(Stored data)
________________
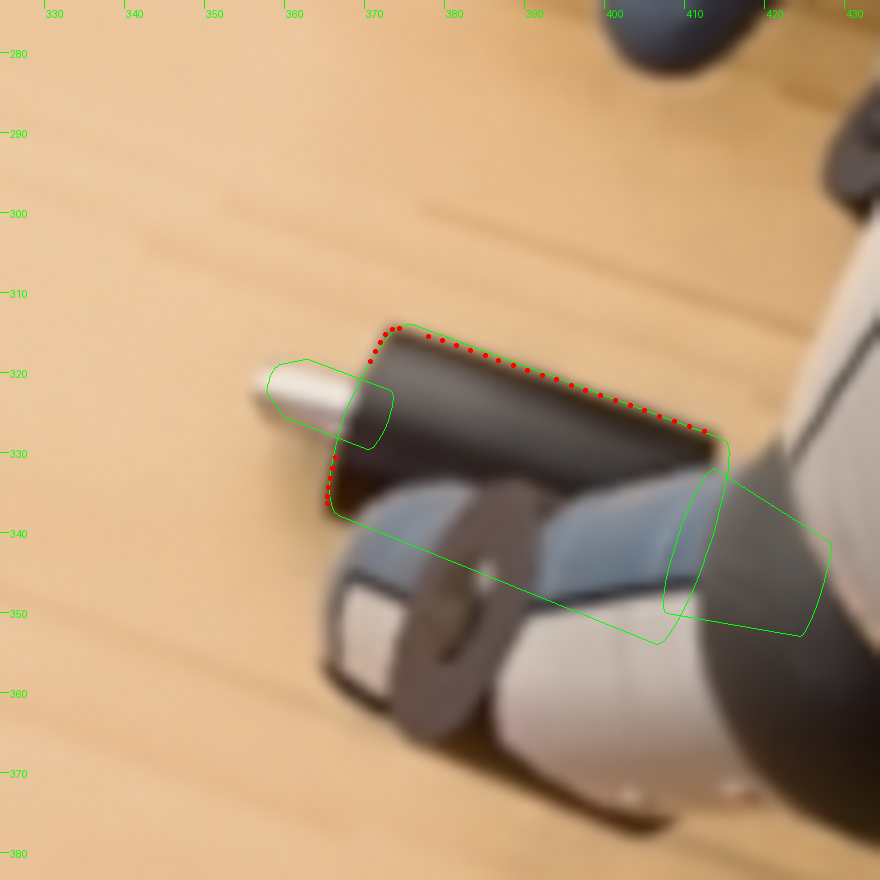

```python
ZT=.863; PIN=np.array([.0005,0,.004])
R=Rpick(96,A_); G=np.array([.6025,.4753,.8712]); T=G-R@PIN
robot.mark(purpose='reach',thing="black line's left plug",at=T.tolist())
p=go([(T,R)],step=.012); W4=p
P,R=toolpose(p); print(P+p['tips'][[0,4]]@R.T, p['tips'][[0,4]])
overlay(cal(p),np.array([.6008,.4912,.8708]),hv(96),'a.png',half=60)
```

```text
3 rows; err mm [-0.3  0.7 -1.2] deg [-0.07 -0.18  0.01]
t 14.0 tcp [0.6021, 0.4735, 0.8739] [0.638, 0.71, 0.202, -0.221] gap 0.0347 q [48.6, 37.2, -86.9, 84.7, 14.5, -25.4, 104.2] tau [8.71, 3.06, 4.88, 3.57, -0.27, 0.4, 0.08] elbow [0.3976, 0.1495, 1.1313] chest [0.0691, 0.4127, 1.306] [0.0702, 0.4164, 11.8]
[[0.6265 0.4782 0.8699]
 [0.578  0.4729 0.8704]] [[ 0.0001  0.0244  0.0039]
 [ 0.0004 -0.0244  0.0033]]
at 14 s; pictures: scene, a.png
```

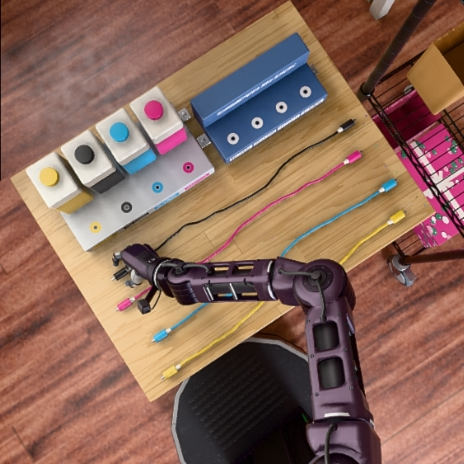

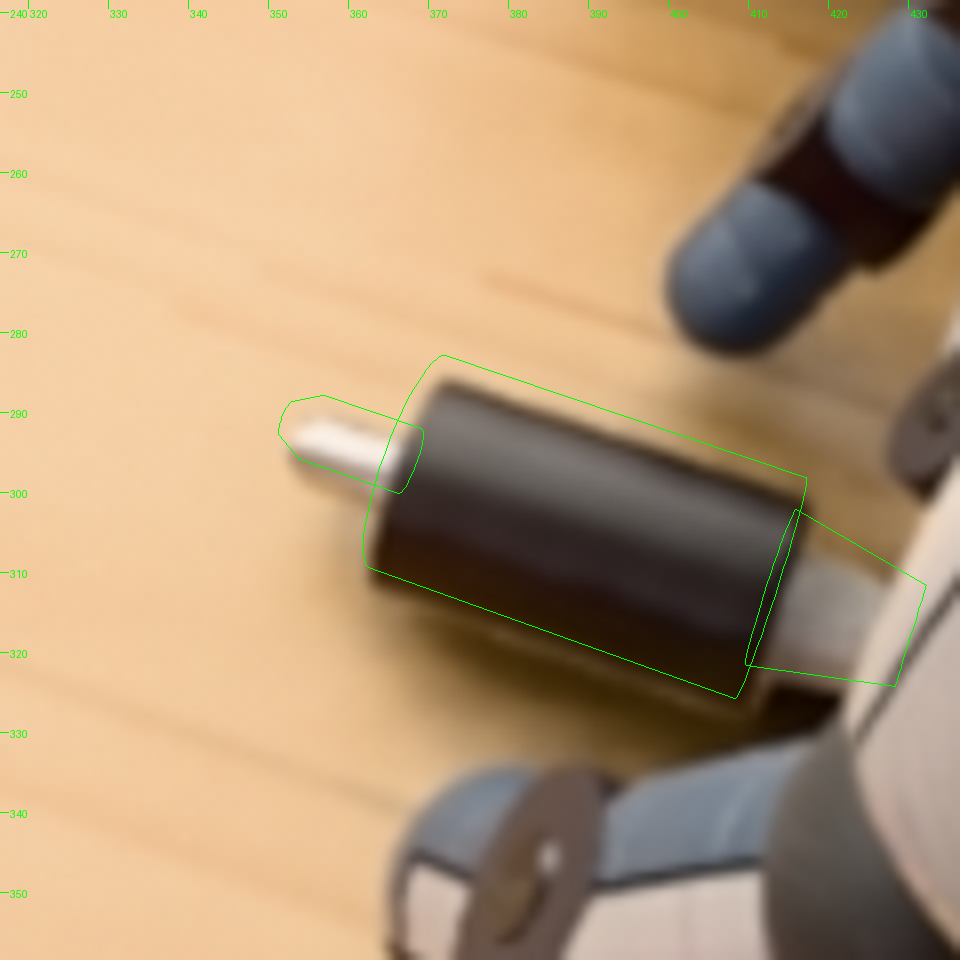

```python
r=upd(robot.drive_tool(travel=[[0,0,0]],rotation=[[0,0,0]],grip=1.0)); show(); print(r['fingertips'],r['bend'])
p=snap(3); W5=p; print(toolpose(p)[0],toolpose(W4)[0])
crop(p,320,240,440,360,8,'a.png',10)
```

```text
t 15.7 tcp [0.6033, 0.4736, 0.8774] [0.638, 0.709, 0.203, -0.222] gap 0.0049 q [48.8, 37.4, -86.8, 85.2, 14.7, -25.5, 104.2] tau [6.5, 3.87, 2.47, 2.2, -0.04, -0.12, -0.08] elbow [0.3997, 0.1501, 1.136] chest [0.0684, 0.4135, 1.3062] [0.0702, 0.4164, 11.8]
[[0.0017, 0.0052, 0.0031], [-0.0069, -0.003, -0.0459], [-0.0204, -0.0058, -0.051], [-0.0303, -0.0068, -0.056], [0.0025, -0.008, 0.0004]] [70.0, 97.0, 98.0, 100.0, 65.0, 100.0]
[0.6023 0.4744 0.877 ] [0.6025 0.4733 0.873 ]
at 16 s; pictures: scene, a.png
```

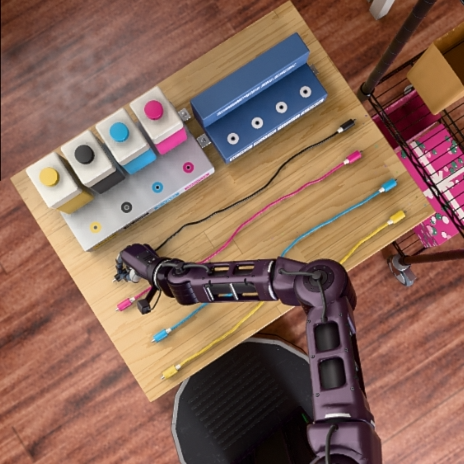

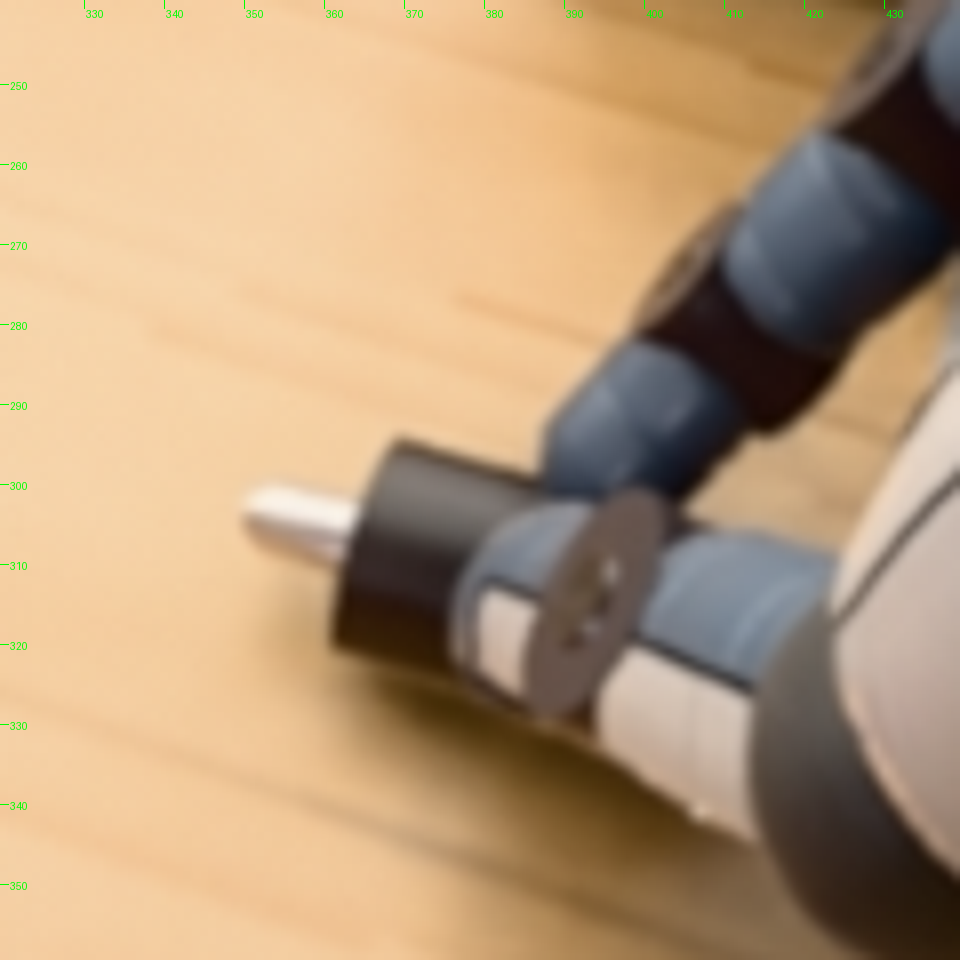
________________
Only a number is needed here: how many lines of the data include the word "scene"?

2